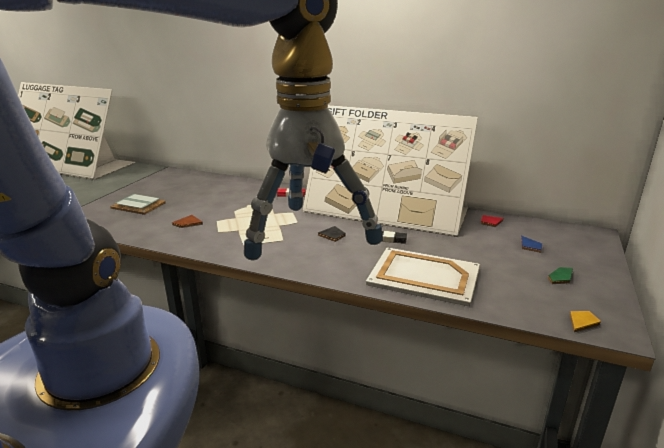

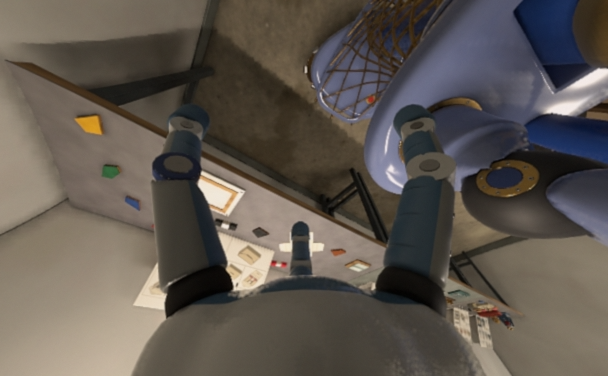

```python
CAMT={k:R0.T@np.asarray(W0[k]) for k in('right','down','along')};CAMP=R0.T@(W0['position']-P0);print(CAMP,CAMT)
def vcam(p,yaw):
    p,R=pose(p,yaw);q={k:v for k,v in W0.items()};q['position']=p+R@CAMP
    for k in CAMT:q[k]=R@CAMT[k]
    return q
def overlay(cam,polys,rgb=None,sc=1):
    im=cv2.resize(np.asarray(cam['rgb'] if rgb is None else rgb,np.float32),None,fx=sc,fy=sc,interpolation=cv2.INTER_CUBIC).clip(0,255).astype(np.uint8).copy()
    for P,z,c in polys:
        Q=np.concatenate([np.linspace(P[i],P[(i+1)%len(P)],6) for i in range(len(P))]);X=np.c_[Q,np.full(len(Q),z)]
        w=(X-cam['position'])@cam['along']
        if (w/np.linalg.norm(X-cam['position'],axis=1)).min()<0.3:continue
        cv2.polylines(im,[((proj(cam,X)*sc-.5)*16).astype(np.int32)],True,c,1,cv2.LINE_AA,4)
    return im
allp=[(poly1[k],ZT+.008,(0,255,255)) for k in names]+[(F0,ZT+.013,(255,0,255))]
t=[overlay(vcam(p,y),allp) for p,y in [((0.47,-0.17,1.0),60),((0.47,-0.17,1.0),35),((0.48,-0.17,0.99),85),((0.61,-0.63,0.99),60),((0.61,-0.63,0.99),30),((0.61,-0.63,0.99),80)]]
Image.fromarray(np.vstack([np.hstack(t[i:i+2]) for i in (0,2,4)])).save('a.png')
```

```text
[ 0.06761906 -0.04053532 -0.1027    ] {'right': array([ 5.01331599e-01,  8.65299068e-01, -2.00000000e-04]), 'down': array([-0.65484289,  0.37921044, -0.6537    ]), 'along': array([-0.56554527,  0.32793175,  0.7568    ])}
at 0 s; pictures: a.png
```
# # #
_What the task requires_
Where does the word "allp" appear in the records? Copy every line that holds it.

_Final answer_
allp=[(poly1[k],ZT+.008,(0,255,255)) for k in names]+[(F0,ZT+.013,(255,0,255))]
t=[overlay(vcam(p,y),allp) for p,y in [((0.47,-0.17,1.0),60),((0.47,-0.17,1.0),35),((0.48,-0.17,0.99),85),((0.61,-0.63,0.99),60),((0.61,-0.63,0.99),30),((0.61,-0.63,0.99),80)]]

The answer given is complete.